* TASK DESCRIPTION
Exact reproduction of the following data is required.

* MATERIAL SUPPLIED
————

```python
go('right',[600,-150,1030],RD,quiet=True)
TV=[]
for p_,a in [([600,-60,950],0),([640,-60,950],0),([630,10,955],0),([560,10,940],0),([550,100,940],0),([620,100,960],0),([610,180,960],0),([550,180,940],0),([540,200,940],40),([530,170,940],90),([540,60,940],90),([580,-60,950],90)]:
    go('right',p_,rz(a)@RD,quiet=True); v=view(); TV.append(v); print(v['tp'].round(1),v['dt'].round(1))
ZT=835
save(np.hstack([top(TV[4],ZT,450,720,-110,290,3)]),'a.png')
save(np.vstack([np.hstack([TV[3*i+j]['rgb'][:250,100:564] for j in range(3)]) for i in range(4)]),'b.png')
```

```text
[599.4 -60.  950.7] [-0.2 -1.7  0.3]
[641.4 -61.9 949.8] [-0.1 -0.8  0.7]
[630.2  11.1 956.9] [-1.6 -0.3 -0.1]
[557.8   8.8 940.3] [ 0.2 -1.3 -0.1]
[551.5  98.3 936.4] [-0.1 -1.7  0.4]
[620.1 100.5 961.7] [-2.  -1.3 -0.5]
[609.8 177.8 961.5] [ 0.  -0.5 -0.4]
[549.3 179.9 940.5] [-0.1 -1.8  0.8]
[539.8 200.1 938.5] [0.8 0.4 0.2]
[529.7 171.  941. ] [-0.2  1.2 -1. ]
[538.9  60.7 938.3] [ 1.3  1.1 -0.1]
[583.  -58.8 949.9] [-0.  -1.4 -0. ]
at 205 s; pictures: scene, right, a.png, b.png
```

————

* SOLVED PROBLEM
```python
go('right',[600,-150,1030],RD,quiet=True)
TV=[]
for p_,a in [([600,-60,950],0),([640,-60,950],0),([630,10,955],0),([560,10,940],0),([550,100,940],0),([620,100,960],0),([610,180,960],0),([550,180,940],0),([540,200,940],40),([530,170,940],90),([540,60,940],90),([580,-60,950],90)]:
    go('right',p_,rz(a)@RD,quiet=True); v=view(); TV.append(v); print(v['tp'].round(1),v['dt'].round(1))
ZT=835
save(np.hstack([top(TV[4],ZT,450,720,-110,290,3)]),'a.png')
save(np.vstack([np.hstack([TV[3*i+j]['rgb'][:250,100:564] for j in range(3)]) for i in range(4)]),'b.png')
```

```text
[599.4 -60.  950.7] [-0.2 -1.7  0.3]
[641.4 -61.9 949.8] [-0.1 -0.8  0.7]
[630.2  11.1 956.9] [-1.6 -0.3 -0.1]
[557.8   8.8 940.3] [ 0.2 -1.3 -0.1]
[551.5  98.3 936.4] [-0.1 -1.7  0.4]
[620.1 100.5 961.7] [-2.  -1.3 -0.5]
[609.8 177.8 961.5] [ 0.  -0.5 -0.4]
[549.3 179.9 940.5] [-0.1 -1.8  0.8]
[539.8 200.1 938.5] [0.8 0.4 0.2]
[529.7 171.  941. ] [-0.2  1.2 -1. ]
[538.9  60.7 938.3] [ 1.3  1.1 -0.1]
[583.  -58.8 949.9] [-0.  -1.4 -0. ]
at 205 s; pictures: scene, right, a.png, b.png
```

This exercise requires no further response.